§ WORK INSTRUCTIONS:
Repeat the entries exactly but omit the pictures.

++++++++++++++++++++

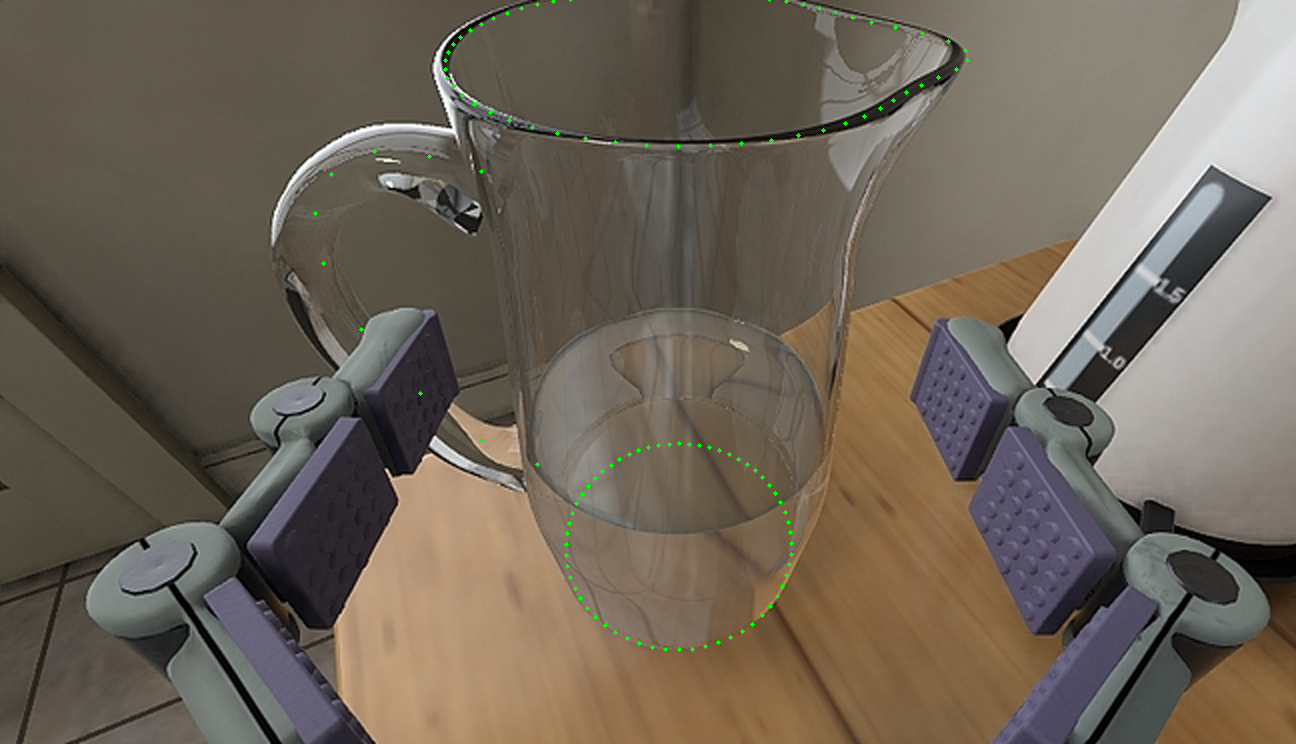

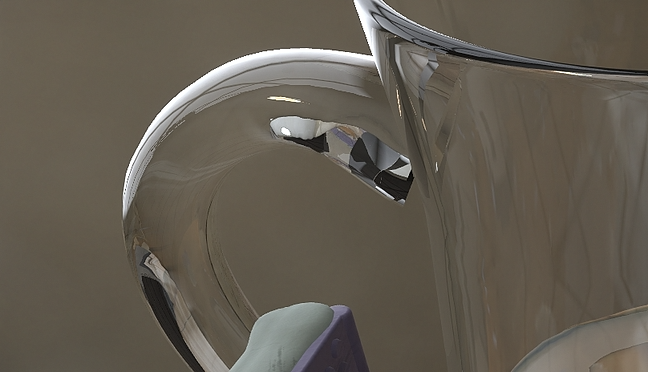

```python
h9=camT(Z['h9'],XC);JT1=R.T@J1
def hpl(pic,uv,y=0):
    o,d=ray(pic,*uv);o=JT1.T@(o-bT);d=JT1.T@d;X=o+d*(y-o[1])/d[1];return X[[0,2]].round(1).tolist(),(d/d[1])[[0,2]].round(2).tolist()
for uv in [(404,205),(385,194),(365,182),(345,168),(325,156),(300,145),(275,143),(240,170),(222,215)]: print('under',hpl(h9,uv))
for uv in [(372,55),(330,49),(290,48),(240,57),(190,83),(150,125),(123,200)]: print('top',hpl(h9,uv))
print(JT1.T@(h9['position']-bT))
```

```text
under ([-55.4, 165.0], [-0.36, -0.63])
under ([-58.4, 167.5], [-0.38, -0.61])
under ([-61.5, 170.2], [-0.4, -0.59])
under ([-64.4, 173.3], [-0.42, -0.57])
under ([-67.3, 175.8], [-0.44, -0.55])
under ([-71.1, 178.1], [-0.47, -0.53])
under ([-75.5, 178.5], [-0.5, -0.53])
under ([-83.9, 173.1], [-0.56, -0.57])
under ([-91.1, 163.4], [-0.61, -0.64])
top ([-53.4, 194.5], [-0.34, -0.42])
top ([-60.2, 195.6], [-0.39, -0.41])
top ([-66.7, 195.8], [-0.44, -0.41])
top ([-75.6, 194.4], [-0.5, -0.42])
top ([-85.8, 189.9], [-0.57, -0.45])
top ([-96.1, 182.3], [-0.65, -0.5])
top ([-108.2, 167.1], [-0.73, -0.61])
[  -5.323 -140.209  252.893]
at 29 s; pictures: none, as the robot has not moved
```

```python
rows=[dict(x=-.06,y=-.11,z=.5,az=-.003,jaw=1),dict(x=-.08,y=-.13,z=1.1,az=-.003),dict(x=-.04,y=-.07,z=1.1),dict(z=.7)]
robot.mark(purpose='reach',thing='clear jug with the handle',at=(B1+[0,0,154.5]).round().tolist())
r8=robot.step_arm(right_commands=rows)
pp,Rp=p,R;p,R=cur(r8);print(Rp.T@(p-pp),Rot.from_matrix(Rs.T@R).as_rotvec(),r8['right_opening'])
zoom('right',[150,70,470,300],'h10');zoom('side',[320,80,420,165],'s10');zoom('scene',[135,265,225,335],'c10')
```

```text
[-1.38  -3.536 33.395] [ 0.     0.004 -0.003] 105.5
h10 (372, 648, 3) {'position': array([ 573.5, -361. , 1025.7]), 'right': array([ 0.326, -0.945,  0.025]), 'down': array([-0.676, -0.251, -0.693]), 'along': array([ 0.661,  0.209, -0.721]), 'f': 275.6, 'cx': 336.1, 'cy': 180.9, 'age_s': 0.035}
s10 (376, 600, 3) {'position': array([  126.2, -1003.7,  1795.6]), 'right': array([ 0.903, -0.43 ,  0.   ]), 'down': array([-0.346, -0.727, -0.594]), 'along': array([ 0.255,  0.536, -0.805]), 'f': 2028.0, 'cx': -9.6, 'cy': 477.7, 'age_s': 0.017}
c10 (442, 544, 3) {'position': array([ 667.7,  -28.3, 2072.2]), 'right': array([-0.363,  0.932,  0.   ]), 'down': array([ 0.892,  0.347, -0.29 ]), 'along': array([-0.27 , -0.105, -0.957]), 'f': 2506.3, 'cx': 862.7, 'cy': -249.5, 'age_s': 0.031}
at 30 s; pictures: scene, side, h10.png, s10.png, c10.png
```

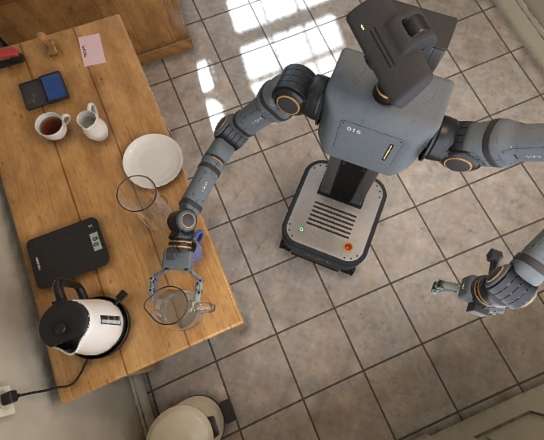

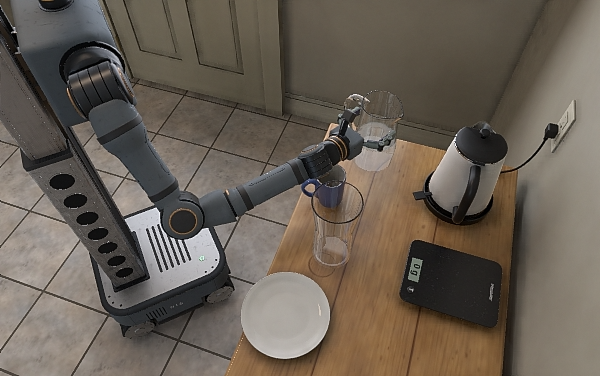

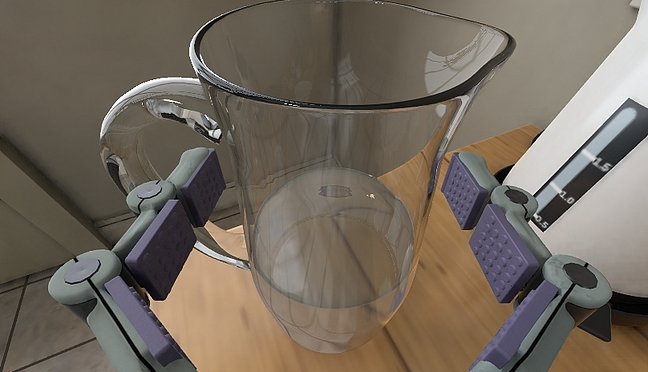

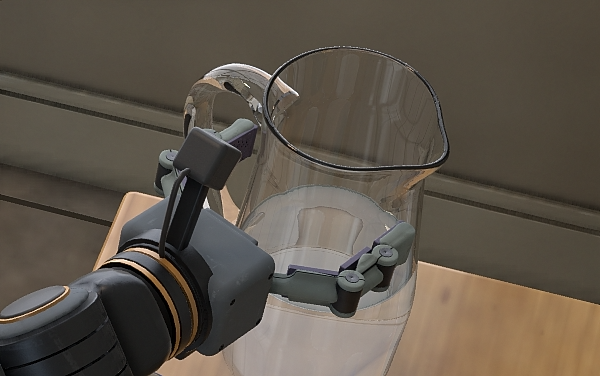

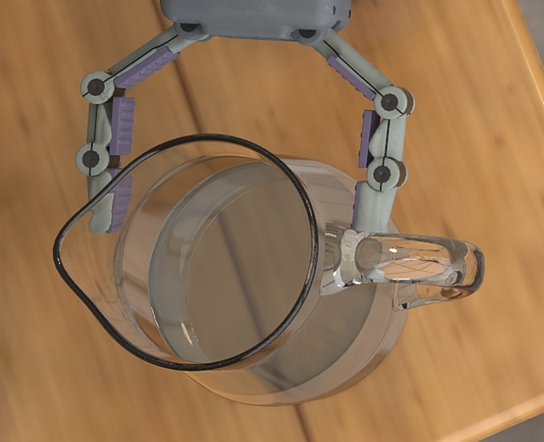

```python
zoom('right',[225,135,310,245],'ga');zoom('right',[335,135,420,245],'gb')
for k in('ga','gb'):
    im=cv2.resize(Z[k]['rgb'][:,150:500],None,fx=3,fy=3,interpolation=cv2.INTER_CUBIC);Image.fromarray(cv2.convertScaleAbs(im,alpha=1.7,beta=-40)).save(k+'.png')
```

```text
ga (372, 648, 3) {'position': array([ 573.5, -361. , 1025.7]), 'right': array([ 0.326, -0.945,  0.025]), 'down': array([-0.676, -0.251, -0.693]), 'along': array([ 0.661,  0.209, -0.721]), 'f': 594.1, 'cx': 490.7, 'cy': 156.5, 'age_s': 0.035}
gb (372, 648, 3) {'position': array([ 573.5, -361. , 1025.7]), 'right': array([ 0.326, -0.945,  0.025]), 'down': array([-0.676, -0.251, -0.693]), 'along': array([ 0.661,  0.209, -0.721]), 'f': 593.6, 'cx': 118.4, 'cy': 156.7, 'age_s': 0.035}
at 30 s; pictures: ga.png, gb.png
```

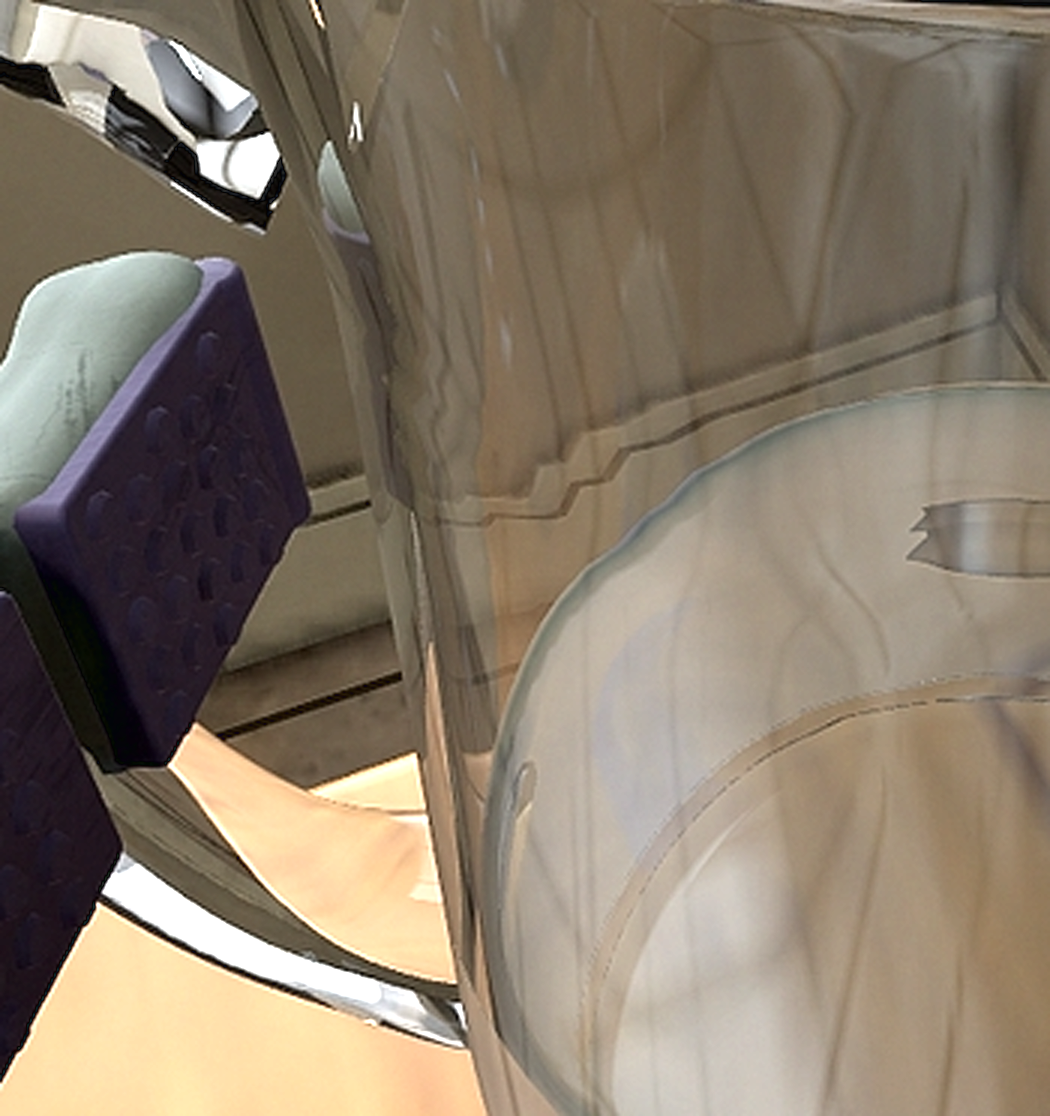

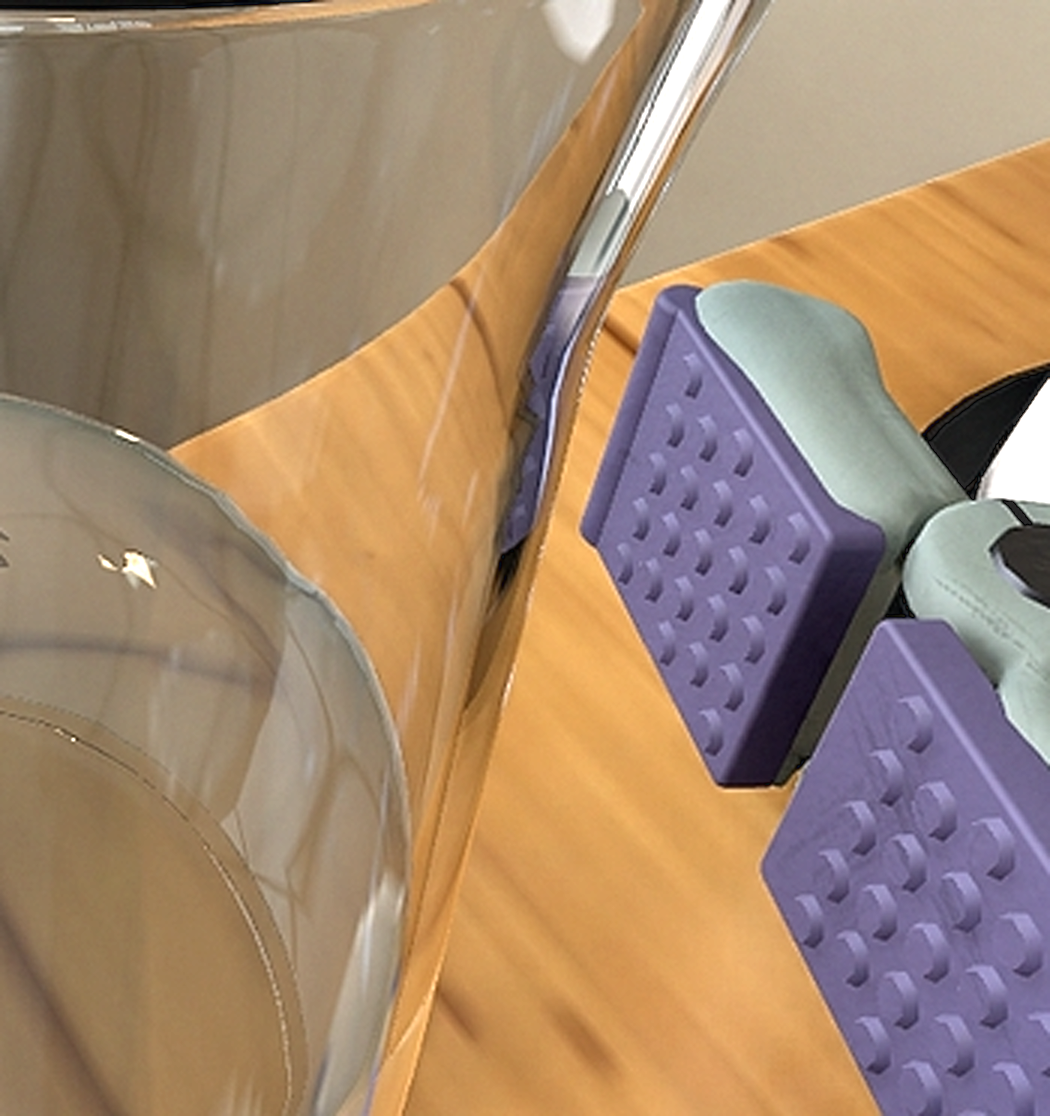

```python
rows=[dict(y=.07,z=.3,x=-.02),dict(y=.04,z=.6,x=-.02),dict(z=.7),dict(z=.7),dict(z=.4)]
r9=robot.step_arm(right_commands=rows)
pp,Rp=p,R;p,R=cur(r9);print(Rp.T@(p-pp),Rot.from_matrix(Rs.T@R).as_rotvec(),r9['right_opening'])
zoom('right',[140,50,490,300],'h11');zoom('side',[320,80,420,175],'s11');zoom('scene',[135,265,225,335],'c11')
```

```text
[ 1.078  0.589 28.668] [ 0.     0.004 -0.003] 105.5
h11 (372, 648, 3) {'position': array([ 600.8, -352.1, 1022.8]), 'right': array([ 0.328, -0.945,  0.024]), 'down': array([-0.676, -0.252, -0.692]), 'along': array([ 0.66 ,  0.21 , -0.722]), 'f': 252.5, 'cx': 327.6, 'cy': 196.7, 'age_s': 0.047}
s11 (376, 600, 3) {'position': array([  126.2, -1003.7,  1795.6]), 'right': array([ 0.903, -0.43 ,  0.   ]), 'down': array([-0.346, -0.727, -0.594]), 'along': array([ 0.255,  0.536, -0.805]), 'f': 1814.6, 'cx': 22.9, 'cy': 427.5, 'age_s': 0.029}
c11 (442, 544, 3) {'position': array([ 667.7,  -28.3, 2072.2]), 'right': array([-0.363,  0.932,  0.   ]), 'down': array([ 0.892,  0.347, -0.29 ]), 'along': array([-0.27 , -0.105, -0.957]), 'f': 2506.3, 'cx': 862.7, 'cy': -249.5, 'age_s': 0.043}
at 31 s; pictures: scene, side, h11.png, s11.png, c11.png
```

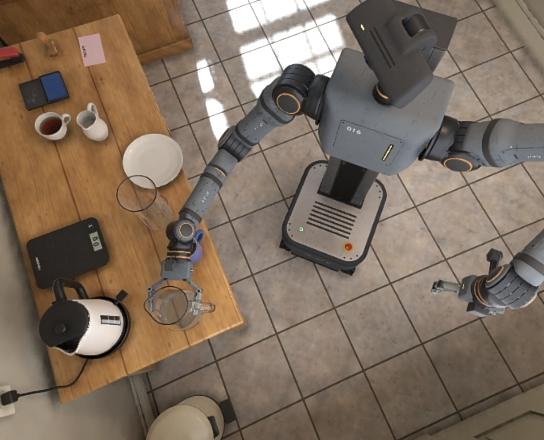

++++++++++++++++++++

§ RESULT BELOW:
```python
h9=camT(Z['h9'],XC);JT1=R.T@J1
def hpl(pic,uv,y=0):
    o,d=ray(pic,*uv);o=JT1.T@(o-bT);d=JT1.T@d;X=o+d*(y-o[1])/d[1];return X[[0,2]].round(1).tolist(),(d/d[1])[[0,2]].round(2).tolist()
for uv in [(404,205),(385,194),(365,182),(345,168),(325,156),(300,145),(275,143),(240,170),(222,215)]: print('under',hpl(h9,uv))
for uv in [(372,55),(330,49),(290,48),(240,57),(190,83),(150,125),(123,200)]: print('top',hpl(h9,uv))
print(JT1.T@(h9['position']-bT))
```

```text
under ([-55.4, 165.0], [-0.36, -0.63])
under ([-58.4, 167.5], [-0.38, -0.61])
under ([-61.5, 170.2], [-0.4, -0.59])
under ([-64.4, 173.3], [-0.42, -0.57])
under ([-67.3, 175.8], [-0.44, -0.55])
under ([-71.1, 178.1], [-0.47, -0.53])
under ([-75.5, 178.5], [-0.5, -0.53])
under ([-83.9, 173.1], [-0.56, -0.57])
under ([-91.1, 163.4], [-0.61, -0.64])
top ([-53.4, 194.5], [-0.34, -0.42])
top ([-60.2, 195.6], [-0.39, -0.41])
top ([-66.7, 195.8], [-0.44, -0.41])
top ([-75.6, 194.4], [-0.5, -0.42])
top ([-85.8, 189.9], [-0.57, -0.45])
top ([-96.1, 182.3], [-0.65, -0.5])
top ([-108.2, 167.1], [-0.73, -0.61])
[  -5.323 -140.209  252.893]
at 29 s; pictures: none, as the robot has not moved
```

```python
rows=[dict(x=-.06,y=-.11,z=.5,az=-.003,jaw=1),dict(x=-.08,y=-.13,z=1.1,az=-.003),dict(x=-.04,y=-.07,z=1.1),dict(z=.7)]
robot.mark(purpose='reach',thing='clear jug with the handle',at=(B1+[0,0,154.5]).round().tolist())
r8=robot.step_arm(right_commands=rows)
pp,Rp=p,R;p,R=cur(r8);print(Rp.T@(p-pp),Rot.from_matrix(Rs.T@R).as_rotvec(),r8['right_opening'])
zoom('right',[150,70,470,300],'h10');zoom('side',[320,80,420,165],'s10');zoom('scene',[135,265,225,335],'c10')
```

```text
[-1.38  -3.536 33.395] [ 0.     0.004 -0.003] 105.5
h10 (372, 648, 3) {'position': array([ 573.5, -361. , 1025.7]), 'right': array([ 0.326, -0.945,  0.025]), 'down': array([-0.676, -0.251, -0.693]), 'along': array([ 0.661,  0.209, -0.721]), 'f': 275.6, 'cx': 336.1, 'cy': 180.9, 'age_s': 0.035}
s10 (376, 600, 3) {'position': array([  126.2, -1003.7,  1795.6]), 'right': array([ 0.903, -0.43 ,  0.   ]), 'down': array([-0.346, -0.727, -0.594]), 'along': array([ 0.255,  0.536, -0.805]), 'f': 2028.0, 'cx': -9.6, 'cy': 477.7, 'age_s': 0.017}
c10 (442, 544, 3) {'position': array([ 667.7,  -28.3, 2072.2]), 'right': array([-0.363,  0.932,  0.   ]), 'down': array([ 0.892,  0.347, -0.29 ]), 'along': array([-0.27 , -0.105, -0.957]), 'f': 2506.3, 'cx': 862.7, 'cy': -249.5, 'age_s': 0.031}
at 30 s; pictures: scene, side, h10.png, s10.png, c10.png
```






```python
zoom('right',[225,135,310,245],'ga');zoom('right',[335,135,420,245],'gb')
for k in('ga','gb'):
    im=cv2.resize(Z[k]['rgb'][:,150:500],None,fx=3,fy=3,interpolation=cv2.INTER_CUBIC);Image.fromarray(cv2.convertScaleAbs(im,alpha=1.7,beta=-40)).save(k+'.png')
```

```text
ga (372, 648, 3) {'position': array([ 573.5, -361. , 1025.7]), 'right': array([ 0.326, -0.945,  0.025]), 'down': array([-0.676, -0.251, -0.693]), 'along': array([ 0.661,  0.209, -0.721]), 'f': 594.1, 'cx': 490.7, 'cy': 156.5, 'age_s': 0.035}
gb (372, 648, 3) {'position': array([ 573.5, -361. , 1025.7]), 'right': array([ 0.326, -0.945,  0.025]), 'down': array([-0.676, -0.251, -0.693]), 'along': array([ 0.661,  0.209, -0.721]), 'f': 593.6, 'cx': 118.4, 'cy': 156.7, 'age_s': 0.035}
at 30 s; pictures: ga.png, gb.png
```



```python
rows=[dict(y=.07,z=.3,x=-.02),dict(y=.04,z=.6,x=-.02),dict(z=.7),dict(z=.7),dict(z=.4)]
r9=robot.step_arm(right_commands=rows)
pp,Rp=p,R;p,R=cur(r9);print(Rp.T@(p-pp),Rot.from_matrix(Rs.T@R).as_rotvec(),r9['right_opening'])
zoom('right',[140,50,490,300],'h11');zoom('side',[320,80,420,175],'s11');zoom('scene',[135,265,225,335],'c11')
```

```text
[ 1.078  0.589 28.668] [ 0.     0.004 -0.003] 105.5
h11 (372, 648, 3) {'position': array([ 600.8, -352.1, 1022.8]), 'right': array([ 0.328, -0.945,  0.024]), 'down': array([-0.676, -0.252, -0.692]), 'along': array([ 0.66 ,  0.21 , -0.722]), 'f': 252.5, 'cx': 327.6, 'cy': 196.7, 'age_s': 0.047}
s11 (376, 600, 3) {'position': array([  126.2, -1003.7,  1795.6]), 'right': array([ 0.903, -0.43 ,  0.   ]), 'down': array([-0.346, -0.727, -0.594]), 'along': array([ 0.255,  0.536, -0.805]), 'f': 1814.6, 'cx': 22.9, 'cy': 427.5, 'age_s': 0.029}
c11 (442, 544, 3) {'position': array([ 667.7,  -28.3, 2072.2]), 'right': array([-0.363,  0.932,  0.   ]), 'down': array([ 0.892,  0.347, -0.29 ]), 'along': array([-0.27 , -0.105, -0.957]), 'f': 2506.3, 'cx': 862.7, 'cy': -249.5, 'age_s': 0.043}
at 31 s; pictures: scene, side, h11.png, s11.png, c11.png
```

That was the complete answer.